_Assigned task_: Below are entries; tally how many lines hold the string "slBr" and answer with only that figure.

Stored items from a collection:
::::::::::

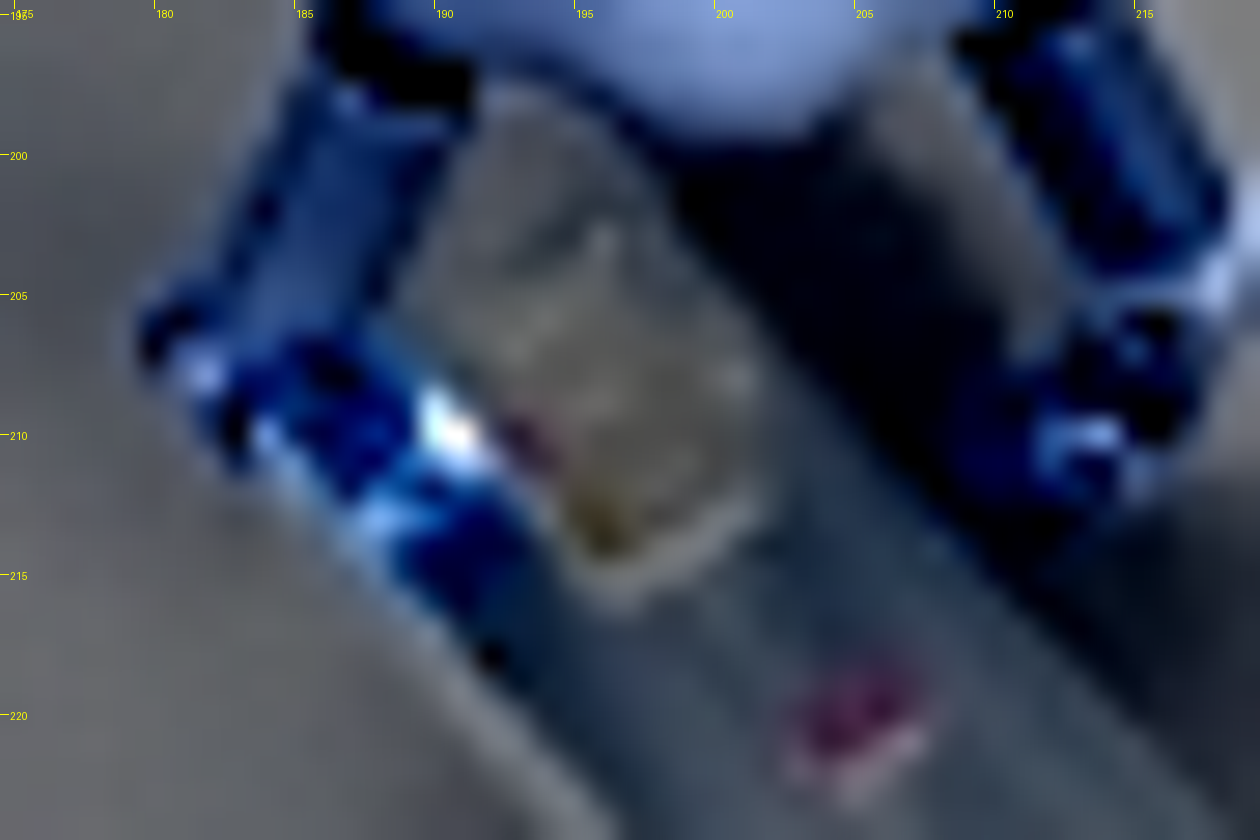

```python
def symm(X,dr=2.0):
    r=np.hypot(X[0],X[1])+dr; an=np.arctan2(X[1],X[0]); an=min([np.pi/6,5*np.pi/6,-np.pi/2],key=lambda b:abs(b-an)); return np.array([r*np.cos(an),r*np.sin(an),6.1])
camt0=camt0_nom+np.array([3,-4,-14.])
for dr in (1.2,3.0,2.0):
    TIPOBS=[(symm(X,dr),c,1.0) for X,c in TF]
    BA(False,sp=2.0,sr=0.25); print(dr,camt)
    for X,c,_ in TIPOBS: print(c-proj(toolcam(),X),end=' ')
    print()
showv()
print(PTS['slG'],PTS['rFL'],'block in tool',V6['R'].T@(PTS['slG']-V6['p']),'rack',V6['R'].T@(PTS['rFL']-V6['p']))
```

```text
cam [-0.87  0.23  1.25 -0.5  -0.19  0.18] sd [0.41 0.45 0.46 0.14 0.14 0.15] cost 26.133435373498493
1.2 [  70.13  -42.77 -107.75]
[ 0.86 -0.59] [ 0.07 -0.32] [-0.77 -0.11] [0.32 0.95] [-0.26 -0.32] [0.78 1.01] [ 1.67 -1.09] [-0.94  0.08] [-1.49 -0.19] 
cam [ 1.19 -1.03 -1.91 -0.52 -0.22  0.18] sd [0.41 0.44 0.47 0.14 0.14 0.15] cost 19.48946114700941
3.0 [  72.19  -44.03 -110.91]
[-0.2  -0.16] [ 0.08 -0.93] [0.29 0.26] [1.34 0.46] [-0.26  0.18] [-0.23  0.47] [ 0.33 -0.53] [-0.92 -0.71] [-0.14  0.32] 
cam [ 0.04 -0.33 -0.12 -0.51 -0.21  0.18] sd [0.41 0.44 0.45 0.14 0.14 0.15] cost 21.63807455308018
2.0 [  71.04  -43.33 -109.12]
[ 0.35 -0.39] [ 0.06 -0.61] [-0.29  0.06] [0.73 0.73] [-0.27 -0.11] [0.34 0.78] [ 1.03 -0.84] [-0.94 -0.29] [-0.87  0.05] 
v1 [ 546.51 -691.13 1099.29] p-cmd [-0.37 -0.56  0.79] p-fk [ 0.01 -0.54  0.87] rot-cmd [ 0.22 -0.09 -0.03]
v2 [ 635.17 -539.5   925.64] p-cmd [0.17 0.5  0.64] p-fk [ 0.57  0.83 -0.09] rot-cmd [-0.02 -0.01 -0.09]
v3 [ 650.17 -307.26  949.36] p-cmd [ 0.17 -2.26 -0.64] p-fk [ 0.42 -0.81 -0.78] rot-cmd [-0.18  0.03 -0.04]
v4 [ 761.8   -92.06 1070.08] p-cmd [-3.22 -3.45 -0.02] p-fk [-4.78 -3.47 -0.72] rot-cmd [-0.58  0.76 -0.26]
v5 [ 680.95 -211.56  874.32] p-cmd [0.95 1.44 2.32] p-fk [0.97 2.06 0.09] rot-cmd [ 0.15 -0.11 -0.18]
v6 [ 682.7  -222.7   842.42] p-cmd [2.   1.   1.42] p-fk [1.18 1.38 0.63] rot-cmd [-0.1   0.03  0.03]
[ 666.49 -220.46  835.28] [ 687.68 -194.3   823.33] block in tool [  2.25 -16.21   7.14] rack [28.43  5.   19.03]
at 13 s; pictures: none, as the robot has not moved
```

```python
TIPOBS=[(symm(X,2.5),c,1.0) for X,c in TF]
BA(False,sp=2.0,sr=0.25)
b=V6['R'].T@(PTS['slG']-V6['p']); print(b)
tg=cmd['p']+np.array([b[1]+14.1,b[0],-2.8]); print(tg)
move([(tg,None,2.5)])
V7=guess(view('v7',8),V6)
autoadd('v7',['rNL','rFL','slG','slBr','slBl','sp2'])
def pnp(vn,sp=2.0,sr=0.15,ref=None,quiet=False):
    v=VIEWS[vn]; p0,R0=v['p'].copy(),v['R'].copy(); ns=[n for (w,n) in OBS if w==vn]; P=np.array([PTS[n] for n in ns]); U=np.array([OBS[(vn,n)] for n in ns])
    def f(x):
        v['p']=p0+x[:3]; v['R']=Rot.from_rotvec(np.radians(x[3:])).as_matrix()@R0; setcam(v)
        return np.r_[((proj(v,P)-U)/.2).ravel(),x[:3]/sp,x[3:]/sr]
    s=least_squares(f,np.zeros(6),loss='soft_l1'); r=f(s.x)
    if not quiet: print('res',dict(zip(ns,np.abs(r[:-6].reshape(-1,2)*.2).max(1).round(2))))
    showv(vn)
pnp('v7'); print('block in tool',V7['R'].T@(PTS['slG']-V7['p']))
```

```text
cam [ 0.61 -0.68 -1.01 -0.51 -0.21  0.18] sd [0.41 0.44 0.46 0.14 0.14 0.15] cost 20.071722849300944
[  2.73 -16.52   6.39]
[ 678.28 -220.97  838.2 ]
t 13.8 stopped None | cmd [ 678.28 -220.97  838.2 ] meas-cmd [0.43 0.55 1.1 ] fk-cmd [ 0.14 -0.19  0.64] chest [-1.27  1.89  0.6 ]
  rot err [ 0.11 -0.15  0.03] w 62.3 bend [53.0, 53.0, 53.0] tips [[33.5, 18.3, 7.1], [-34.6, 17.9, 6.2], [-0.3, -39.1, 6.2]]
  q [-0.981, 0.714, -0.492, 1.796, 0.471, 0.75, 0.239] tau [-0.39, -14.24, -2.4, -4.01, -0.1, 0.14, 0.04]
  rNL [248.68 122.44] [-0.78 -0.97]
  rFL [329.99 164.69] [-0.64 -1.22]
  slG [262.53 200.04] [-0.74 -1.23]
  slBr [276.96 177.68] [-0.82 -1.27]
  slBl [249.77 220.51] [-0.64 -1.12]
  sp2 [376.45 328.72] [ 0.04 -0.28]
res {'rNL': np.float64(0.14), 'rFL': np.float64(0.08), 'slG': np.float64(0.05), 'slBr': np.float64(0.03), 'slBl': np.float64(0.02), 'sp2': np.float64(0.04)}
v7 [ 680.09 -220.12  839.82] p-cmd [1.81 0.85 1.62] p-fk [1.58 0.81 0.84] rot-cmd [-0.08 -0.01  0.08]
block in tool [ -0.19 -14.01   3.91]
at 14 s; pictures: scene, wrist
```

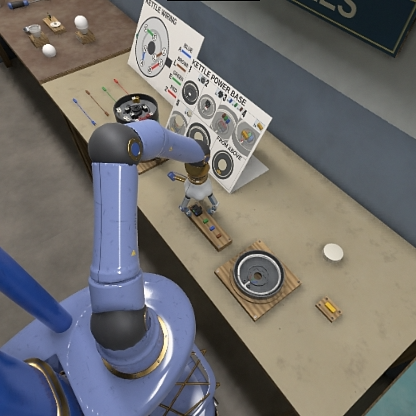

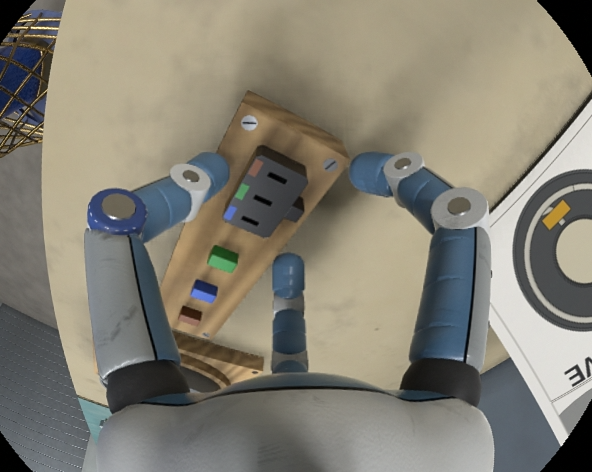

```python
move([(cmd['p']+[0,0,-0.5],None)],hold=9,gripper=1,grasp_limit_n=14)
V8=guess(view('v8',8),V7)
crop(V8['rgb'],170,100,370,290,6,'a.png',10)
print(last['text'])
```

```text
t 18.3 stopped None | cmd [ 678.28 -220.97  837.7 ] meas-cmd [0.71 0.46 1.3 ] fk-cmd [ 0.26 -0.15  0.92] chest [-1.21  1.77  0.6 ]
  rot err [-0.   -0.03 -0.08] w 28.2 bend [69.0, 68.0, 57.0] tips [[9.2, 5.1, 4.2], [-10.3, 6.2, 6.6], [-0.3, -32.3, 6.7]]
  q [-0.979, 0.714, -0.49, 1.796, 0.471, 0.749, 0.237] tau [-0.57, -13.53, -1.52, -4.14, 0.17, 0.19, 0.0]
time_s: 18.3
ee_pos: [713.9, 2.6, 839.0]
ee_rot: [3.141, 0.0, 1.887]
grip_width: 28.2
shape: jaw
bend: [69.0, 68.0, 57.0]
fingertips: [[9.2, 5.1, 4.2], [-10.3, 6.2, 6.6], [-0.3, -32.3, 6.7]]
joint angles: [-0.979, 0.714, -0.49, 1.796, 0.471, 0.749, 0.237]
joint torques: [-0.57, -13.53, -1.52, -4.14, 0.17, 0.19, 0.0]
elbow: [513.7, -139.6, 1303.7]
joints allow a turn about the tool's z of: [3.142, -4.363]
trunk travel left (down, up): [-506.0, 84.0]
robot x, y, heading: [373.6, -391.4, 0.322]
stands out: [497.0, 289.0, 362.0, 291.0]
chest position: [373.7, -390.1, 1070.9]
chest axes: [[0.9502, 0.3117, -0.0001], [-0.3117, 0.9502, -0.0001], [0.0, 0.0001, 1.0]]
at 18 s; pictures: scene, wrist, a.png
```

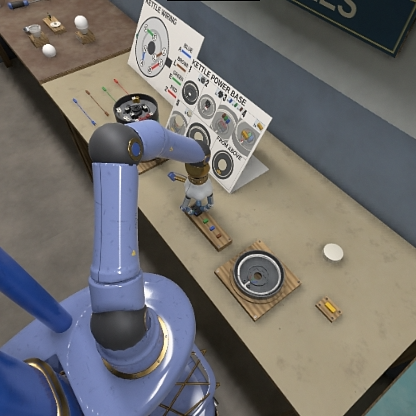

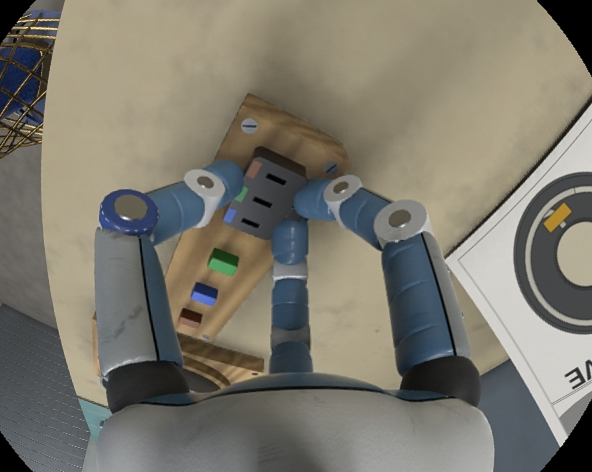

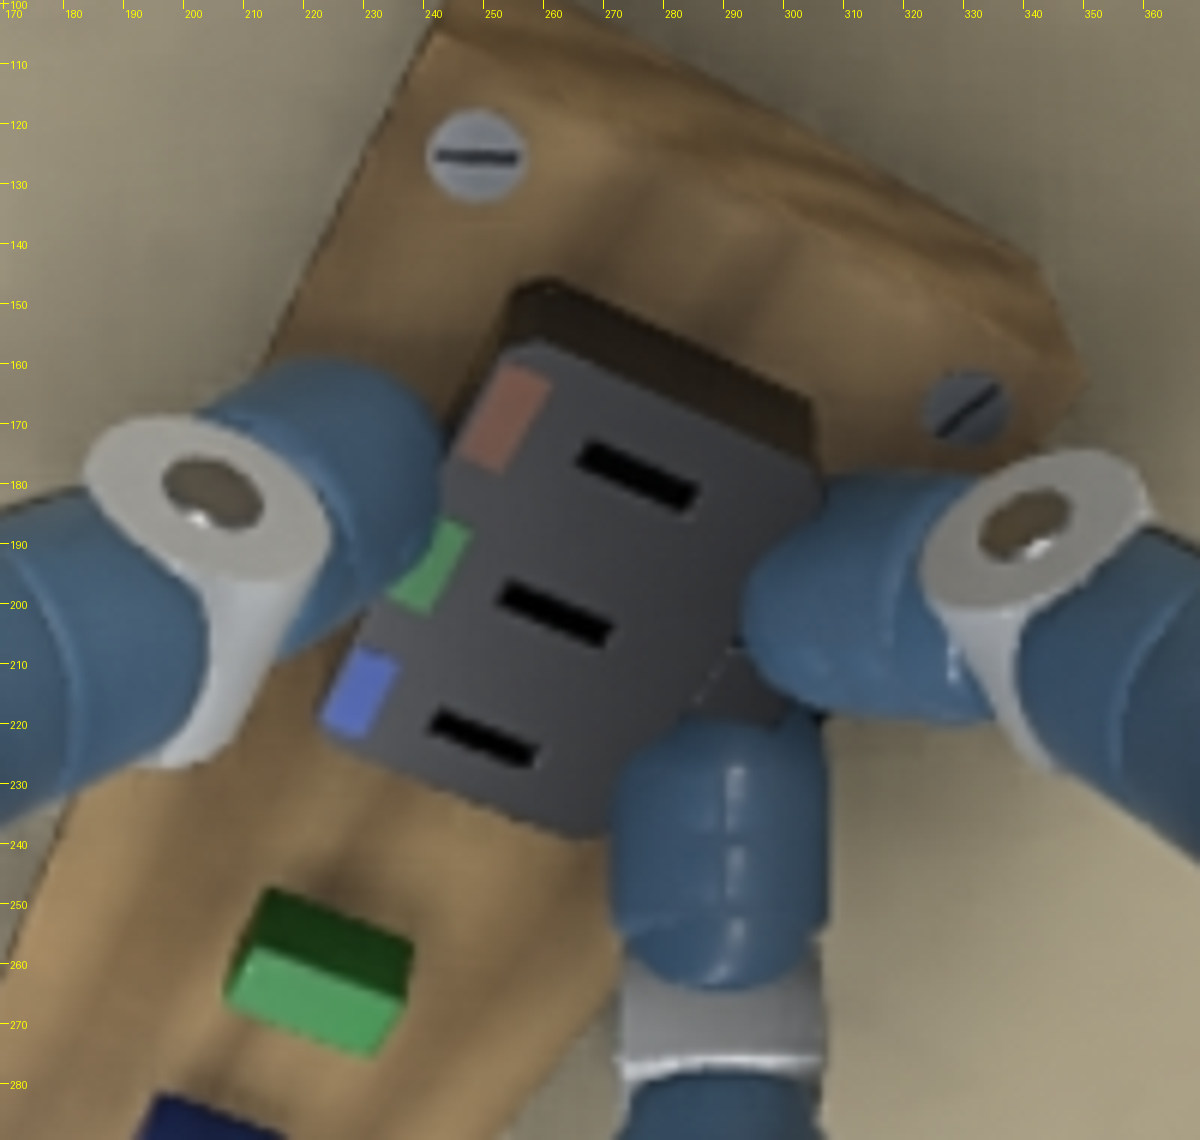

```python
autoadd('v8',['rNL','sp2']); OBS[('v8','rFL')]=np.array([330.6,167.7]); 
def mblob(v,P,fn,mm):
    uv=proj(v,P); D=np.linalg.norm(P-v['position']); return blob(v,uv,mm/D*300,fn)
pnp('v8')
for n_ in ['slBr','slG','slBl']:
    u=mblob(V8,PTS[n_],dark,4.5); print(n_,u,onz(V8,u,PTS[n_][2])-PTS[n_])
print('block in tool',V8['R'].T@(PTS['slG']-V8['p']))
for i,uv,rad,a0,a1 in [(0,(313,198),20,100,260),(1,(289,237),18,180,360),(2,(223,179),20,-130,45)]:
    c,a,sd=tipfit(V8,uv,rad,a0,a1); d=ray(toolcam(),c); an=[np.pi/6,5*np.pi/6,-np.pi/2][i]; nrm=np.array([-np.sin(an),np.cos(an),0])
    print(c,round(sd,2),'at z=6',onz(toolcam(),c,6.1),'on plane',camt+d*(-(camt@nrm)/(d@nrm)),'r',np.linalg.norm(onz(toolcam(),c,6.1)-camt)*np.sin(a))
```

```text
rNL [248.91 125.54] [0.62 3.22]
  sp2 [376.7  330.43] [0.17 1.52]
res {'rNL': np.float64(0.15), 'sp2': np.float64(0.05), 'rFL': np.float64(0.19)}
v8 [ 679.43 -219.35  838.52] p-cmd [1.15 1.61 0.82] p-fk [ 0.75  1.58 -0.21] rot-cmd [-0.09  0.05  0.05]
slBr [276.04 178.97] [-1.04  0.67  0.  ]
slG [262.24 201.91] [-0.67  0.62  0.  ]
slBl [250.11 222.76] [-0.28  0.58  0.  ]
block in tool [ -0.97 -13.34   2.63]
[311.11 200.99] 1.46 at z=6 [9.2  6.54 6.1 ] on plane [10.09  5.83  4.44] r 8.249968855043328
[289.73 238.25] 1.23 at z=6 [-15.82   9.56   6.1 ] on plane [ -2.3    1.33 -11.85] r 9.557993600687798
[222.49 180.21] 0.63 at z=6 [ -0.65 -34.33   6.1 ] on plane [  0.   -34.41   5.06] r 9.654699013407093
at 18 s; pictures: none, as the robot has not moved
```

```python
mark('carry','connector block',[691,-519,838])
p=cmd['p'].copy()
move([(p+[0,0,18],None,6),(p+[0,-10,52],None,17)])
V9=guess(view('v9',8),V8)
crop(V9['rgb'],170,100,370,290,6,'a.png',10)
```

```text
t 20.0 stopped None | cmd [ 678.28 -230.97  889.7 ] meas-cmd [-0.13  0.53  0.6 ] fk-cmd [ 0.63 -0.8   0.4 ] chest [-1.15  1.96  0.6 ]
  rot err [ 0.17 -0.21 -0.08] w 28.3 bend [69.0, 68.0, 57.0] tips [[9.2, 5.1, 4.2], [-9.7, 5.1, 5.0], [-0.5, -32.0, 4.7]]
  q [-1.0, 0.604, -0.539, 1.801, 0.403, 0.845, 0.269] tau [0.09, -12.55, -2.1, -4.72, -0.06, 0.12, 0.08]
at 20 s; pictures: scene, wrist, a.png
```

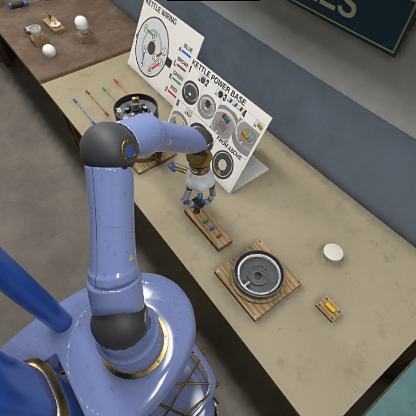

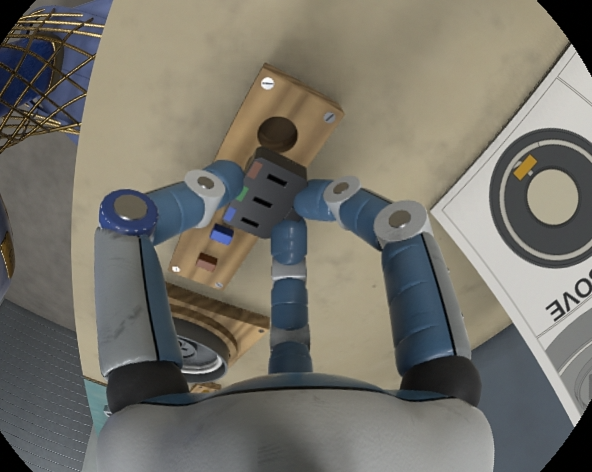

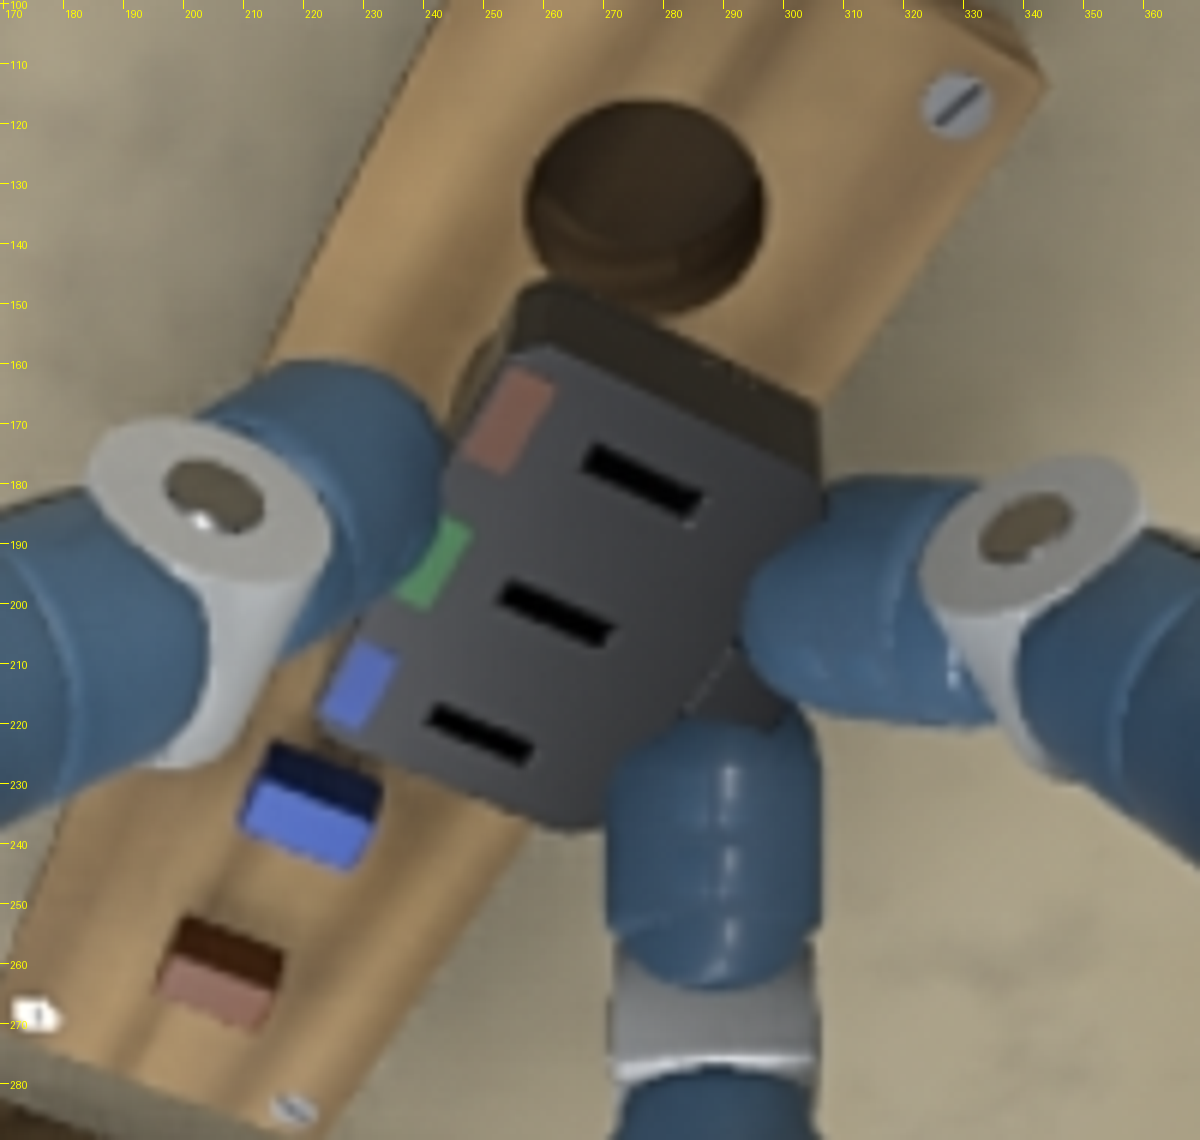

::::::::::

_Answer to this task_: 5